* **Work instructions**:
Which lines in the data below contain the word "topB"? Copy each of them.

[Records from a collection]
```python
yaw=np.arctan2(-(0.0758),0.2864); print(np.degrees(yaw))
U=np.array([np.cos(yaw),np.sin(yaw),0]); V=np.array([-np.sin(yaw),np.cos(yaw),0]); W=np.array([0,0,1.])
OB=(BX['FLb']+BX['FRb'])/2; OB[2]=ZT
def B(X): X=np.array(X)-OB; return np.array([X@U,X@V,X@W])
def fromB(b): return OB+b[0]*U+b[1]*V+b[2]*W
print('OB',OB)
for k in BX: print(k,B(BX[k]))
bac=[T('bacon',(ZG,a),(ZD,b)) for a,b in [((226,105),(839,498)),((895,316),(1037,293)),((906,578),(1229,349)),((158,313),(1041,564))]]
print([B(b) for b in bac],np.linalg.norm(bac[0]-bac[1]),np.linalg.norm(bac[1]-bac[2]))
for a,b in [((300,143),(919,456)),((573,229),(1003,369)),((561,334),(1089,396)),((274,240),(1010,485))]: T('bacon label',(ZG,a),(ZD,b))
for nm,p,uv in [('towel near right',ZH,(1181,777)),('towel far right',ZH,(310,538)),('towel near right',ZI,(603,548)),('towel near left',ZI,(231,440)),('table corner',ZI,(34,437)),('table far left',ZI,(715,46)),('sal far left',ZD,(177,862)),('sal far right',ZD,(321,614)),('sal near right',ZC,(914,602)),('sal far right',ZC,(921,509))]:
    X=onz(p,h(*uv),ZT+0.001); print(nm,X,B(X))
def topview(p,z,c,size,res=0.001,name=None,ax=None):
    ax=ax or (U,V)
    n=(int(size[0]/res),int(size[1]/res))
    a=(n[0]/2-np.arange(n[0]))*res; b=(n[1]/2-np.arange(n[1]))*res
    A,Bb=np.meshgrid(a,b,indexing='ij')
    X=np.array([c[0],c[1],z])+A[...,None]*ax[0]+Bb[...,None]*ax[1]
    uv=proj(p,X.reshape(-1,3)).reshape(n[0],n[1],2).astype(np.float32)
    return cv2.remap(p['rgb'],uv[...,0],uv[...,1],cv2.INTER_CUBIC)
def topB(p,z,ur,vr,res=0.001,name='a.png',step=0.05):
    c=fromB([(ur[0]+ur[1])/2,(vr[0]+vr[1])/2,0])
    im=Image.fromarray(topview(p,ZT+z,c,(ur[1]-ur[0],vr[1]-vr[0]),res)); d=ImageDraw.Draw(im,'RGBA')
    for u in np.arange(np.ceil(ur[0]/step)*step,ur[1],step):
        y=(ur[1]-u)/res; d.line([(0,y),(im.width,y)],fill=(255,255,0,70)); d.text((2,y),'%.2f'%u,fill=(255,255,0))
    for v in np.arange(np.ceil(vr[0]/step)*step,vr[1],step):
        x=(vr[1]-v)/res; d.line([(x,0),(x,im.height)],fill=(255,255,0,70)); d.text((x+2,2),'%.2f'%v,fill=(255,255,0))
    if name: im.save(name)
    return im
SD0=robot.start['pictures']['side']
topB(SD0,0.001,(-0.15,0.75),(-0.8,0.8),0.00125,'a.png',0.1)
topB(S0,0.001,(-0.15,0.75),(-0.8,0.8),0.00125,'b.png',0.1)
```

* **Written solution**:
def topB(p,z,ur,vr,res=0.001,name='a.png',step=0.05):
topB(SD0,0.001,(-0.15,0.75),(-0.8,0.8),0.00125,'a.png',0.1)
topB(S0,0.001,(-0.15,0.75),(-0.8,0.8),0.00125,'b.png',0.1)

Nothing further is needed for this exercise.